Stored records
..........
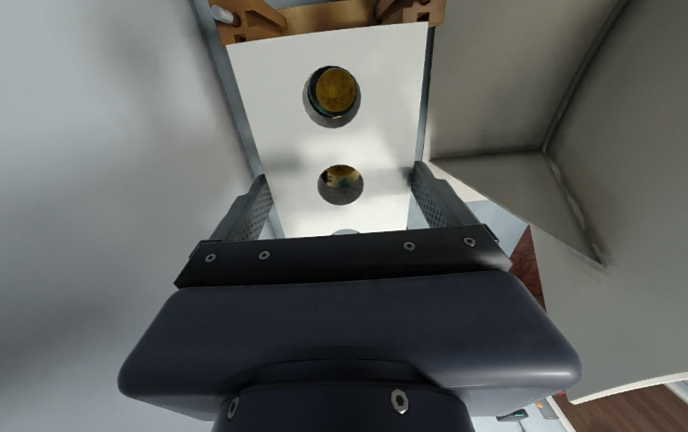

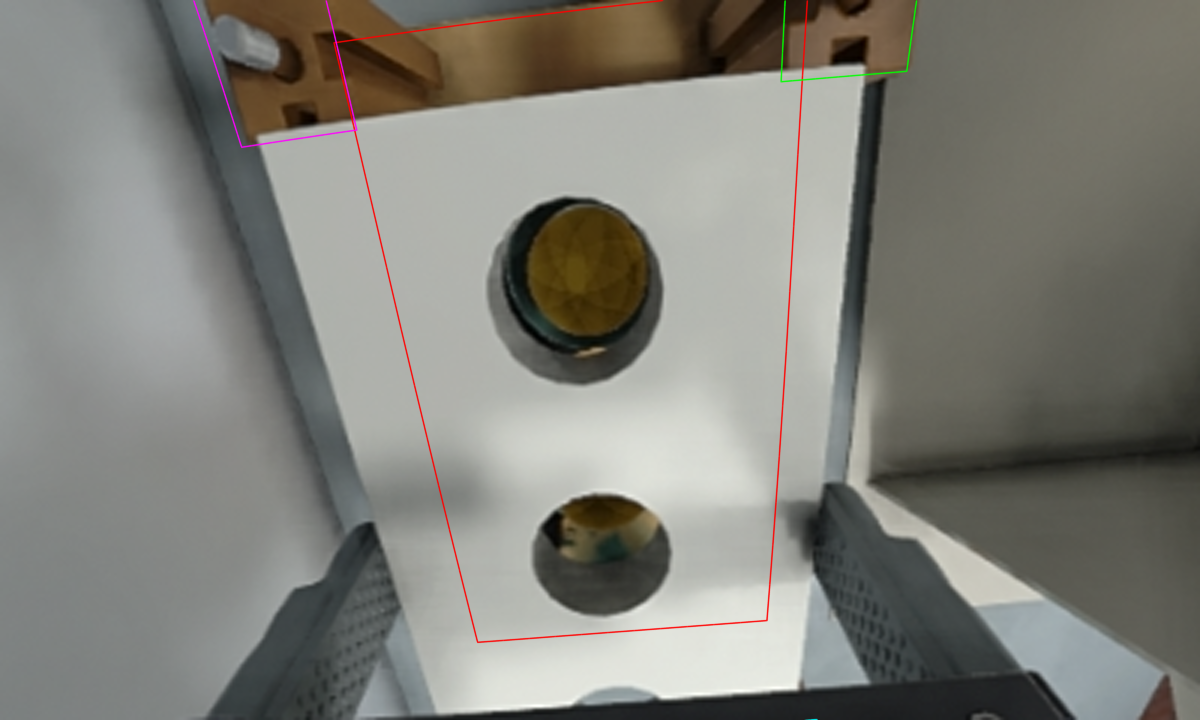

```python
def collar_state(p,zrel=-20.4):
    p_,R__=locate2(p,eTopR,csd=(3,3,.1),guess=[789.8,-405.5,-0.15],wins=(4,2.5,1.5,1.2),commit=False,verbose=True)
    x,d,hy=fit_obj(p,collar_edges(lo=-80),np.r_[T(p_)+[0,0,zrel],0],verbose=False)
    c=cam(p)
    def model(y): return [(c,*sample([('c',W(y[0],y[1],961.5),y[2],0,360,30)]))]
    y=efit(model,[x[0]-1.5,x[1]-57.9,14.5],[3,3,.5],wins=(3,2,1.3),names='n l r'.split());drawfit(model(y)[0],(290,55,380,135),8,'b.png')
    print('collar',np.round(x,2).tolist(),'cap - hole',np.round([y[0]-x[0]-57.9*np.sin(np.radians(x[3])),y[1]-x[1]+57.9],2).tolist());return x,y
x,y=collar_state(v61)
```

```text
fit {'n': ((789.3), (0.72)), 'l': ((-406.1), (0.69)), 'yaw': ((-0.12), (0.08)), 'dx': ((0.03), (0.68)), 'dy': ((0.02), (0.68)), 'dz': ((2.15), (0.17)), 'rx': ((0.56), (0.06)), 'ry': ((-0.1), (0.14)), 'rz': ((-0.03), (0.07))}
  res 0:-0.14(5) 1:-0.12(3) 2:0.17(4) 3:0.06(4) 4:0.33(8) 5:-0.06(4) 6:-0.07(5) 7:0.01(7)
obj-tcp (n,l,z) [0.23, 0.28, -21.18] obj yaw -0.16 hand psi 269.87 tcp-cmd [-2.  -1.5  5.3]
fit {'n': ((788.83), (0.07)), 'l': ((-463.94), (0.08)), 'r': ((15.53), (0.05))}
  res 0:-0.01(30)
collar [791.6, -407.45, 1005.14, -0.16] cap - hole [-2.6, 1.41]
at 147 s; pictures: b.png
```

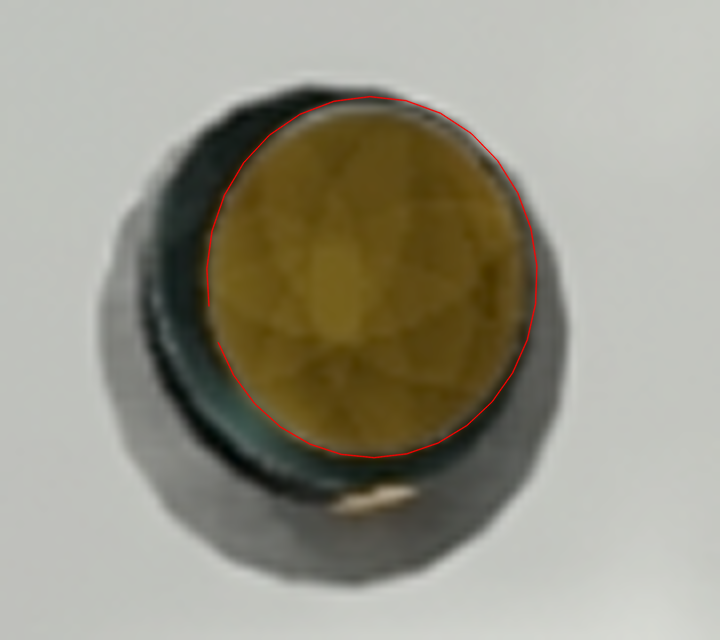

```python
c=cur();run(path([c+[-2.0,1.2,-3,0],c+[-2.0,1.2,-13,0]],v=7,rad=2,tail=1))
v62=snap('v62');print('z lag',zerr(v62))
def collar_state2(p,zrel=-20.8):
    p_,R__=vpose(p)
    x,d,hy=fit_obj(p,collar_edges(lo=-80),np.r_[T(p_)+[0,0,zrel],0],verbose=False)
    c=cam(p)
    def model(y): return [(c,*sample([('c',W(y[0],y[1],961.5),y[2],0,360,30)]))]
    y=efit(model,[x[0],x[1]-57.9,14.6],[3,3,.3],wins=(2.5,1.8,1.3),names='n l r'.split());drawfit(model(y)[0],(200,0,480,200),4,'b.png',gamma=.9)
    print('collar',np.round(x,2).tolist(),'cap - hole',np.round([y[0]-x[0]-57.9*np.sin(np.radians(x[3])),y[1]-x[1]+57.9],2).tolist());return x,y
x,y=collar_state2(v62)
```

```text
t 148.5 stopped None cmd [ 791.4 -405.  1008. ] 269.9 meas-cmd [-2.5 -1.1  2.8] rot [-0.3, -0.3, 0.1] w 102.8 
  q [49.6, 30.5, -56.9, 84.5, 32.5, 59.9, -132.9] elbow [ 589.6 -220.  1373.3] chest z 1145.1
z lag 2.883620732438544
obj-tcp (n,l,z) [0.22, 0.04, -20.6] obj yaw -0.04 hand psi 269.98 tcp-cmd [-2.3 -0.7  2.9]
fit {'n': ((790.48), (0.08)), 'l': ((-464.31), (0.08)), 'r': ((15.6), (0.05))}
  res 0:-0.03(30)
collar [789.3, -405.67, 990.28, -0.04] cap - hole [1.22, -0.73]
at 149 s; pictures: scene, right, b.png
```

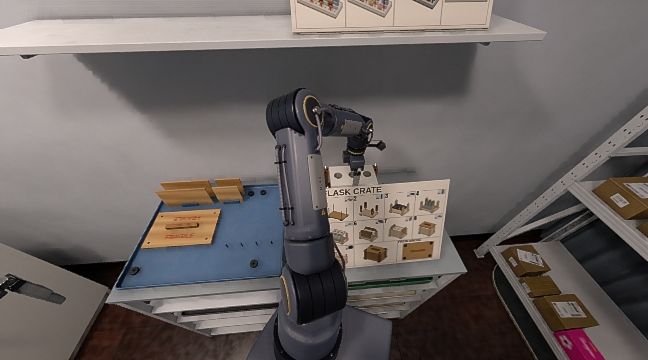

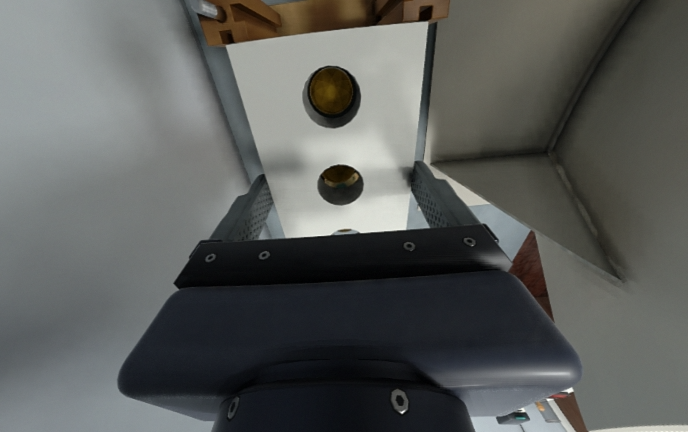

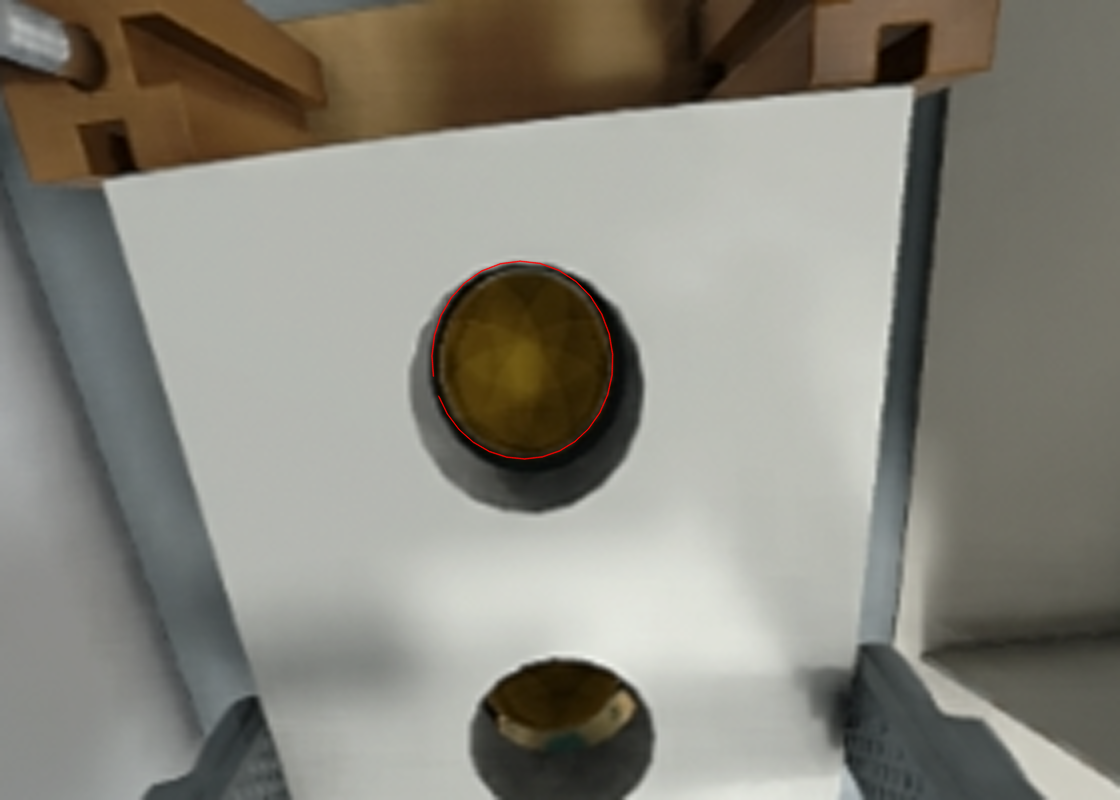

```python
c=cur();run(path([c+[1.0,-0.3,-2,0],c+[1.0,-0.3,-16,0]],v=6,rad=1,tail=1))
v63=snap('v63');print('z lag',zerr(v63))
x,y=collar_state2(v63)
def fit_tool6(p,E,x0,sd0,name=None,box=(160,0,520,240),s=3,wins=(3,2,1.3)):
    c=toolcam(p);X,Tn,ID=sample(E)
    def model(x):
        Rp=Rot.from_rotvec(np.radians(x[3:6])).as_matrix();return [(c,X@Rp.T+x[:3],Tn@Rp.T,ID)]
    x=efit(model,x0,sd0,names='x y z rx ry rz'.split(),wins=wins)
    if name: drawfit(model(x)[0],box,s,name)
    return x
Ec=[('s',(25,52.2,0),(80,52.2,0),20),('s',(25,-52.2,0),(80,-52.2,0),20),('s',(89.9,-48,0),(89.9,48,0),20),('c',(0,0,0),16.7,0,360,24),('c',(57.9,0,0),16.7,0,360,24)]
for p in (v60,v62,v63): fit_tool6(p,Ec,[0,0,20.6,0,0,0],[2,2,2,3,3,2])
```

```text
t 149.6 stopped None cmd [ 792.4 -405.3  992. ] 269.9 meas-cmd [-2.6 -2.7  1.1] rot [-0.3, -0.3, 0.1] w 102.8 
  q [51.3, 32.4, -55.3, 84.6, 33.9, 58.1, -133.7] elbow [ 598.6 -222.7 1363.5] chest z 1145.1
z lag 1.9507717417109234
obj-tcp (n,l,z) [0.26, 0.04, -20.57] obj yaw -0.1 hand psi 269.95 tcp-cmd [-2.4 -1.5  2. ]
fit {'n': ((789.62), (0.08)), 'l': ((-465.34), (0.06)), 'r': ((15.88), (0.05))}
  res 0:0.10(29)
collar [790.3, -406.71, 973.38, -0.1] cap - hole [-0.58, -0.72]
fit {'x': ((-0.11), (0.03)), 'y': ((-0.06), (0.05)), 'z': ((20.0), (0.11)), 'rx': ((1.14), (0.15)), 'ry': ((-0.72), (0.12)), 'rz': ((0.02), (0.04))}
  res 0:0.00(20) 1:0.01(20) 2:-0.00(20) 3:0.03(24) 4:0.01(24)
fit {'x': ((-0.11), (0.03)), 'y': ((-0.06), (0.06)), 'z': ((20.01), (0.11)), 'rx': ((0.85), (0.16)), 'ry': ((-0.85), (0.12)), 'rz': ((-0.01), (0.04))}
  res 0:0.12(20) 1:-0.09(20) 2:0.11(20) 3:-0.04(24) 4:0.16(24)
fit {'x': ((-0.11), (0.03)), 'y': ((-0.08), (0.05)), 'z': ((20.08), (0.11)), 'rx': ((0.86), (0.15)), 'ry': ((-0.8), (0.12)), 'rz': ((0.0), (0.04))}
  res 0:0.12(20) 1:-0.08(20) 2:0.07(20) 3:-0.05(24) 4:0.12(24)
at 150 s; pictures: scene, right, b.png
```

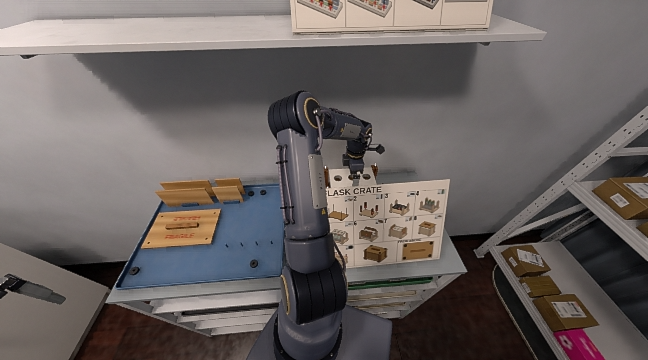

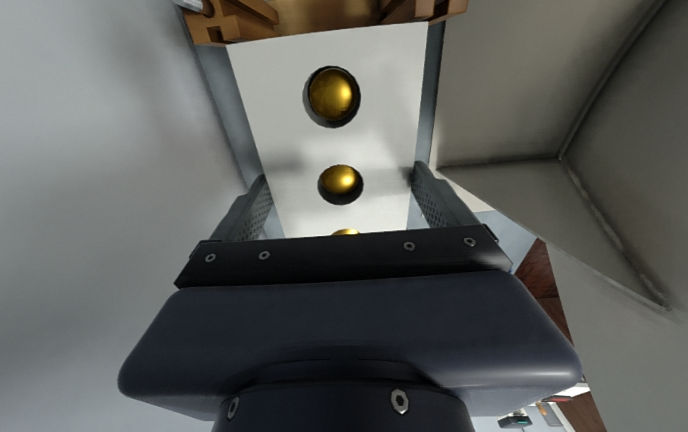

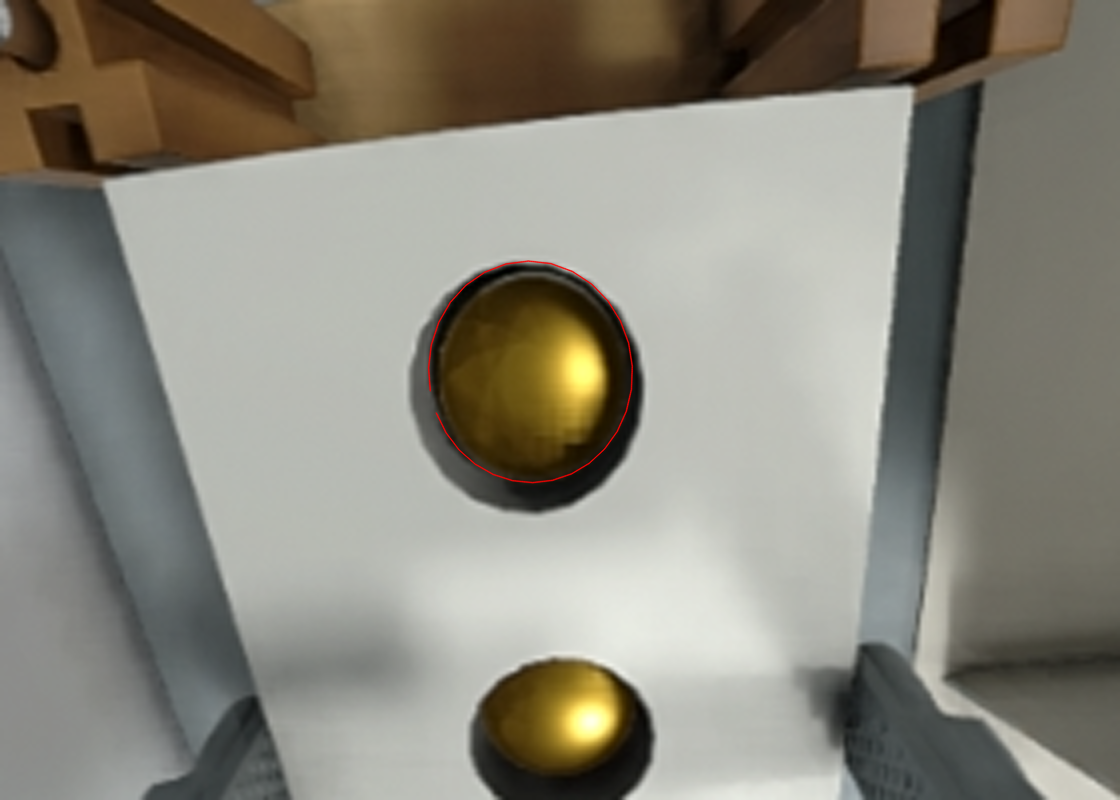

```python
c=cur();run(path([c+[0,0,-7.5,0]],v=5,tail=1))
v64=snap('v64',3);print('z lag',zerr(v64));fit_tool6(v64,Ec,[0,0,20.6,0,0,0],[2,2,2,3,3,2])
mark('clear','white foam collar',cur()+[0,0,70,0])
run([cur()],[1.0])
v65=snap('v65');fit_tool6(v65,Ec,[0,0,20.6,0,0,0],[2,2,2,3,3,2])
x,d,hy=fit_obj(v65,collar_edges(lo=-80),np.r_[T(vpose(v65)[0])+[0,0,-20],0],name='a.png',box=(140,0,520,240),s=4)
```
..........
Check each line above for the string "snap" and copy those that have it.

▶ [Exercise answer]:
v62=snap('v62');print('z lag',zerr(v62))
v63=snap('v63');print('z lag',zerr(v63))
v64=snap('v64',3);print('z lag',zerr(v64));fit_tool6(v64,Ec,[0,0,20.6,0,0,0],[2,2,2,3,3,2])
v65=snap('v65');fit_tool6(v65,Ec,[0,0,20.6,0,0,0],[2,2,2,3,3,2])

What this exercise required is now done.